An employee cleans the grounds behind the closed gates of Disneyland Park on the first day of the Disneyland and Disney California Adventure theme parks closure in Anaheim, California on March 14, 2020.
DAVID MCNEW | AFP | Getty Images
Disney suffered another financial blow in the first quarter of fiscal as restrictions on participation in its open theme parks and continued closure of its California parks weighed heavily on bottom-line earnings.
There is currently no schedule for Disneyland to reopen as the state of California has announced that it will not allow theme parks to reopen until coronavirus cases in the surrounding community have declined significantly. Although the 7-day average of daily new Covid cases is down from the previous week in California, more than 1,000 new cases are diagnosed in the state every day, according to a CNBC analysis of data from Johns Hopkins University.
"Where we have reopened our theme parks with limited capacity, guests have always shown their willingness and desire to visit. We believe this is evidence that they feel safe in the health and safety protocols we have provided. " "said CEO Bob Chapek during an earnings call on Thursday.
The company said the outbreak cost that division an operating loss of approximately $ 2.6 billion in the December quarter.
Disney Parks, Experiences, and Products revenue decreased 53% to $ 3.58 billion.
Disney has reported similar losses in each of its last three wins. In the fourth quarter, the company announced that the coronavirus outbreak has cost around $ 2.4 billion in operating losses recently. In the second quarter, the company had reported it had lost $ 1 billion in operating income due to the pandemic, and in the third quarter the pandemic reduced its operating income by $ 3.5 billion.
Florida Walt Disney World and Shanghai Disney Resort were open for the entire first quarter, while Disneyland and all of Disney's cruise business were shut down.
Disneyland Paris was open until late October, about a third of the quarter, and Hong Kong Disneyland was open until early December, or about two thirds of the quarter.
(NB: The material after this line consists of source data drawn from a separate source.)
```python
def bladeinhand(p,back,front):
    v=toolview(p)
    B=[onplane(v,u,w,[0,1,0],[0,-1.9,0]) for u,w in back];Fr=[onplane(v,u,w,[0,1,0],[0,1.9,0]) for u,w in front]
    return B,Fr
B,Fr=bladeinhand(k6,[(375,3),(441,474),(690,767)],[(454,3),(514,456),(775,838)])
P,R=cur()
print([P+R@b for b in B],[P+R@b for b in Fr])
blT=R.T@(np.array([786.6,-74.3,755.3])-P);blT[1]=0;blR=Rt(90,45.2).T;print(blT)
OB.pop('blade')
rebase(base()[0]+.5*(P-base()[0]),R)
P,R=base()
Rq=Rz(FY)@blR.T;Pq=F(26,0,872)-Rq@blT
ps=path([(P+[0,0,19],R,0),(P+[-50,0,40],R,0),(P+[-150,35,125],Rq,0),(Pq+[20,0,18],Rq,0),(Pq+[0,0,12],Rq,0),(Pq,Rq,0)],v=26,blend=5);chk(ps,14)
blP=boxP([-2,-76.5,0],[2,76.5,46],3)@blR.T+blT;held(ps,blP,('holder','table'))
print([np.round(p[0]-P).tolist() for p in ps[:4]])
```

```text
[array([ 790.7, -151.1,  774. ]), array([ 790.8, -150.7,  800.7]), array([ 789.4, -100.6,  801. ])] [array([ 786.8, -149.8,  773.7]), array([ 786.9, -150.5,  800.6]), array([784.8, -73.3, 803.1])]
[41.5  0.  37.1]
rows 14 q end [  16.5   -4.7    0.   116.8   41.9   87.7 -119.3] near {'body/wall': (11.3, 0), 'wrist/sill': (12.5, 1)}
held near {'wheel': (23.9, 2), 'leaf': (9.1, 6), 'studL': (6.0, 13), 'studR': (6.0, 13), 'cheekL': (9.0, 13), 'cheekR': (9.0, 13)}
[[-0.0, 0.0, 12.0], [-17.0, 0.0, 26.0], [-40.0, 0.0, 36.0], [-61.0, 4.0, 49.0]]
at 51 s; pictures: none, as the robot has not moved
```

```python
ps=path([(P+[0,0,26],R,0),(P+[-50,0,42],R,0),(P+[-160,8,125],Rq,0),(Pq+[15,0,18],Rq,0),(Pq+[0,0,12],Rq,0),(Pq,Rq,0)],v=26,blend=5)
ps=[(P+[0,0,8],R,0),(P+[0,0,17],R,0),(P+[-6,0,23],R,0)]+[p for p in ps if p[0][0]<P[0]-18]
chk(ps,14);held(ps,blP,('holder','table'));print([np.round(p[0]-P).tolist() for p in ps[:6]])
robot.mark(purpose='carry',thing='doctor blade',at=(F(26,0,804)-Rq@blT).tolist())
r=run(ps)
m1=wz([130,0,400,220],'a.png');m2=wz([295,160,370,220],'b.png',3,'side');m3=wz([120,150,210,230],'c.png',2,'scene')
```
The company expects its Hong Kong facility to reopen in the second quarter.
"In terms of the parks' prospects for the rest of the year and capacity, this will really depend on the public's vaccination rate," Chapek said. "That seems to us to be the biggest lever we can maneuver to either expand parks with currently limited capacity or to open parks that are currently closed."
CFO Christine McCarthy said the company could make a profit from guests for the parks open. The income of the park visitors outweighed the costs of the opening. She also noted that the company is happy with the number of reservations and bookings it sees.
As the parks expand and reopen their capacity, Chapek will wear some level of social distancing and masks for the rest of the year.
"Dr. Fauci said earlier today that he hopes there will be vaccines for anyone who wants them by April this year," Chapek said. "If that happens, it's a game changer and that could accelerate our expectations and give people confidence that they need to return to the parks."
"Will there be some overlap by the time we know we get herd immunity?" he said. "Sure we will, but do we also think we'll be in the same state of 6 feet of social distancing and mask-wearing in 2022? Absolutely not."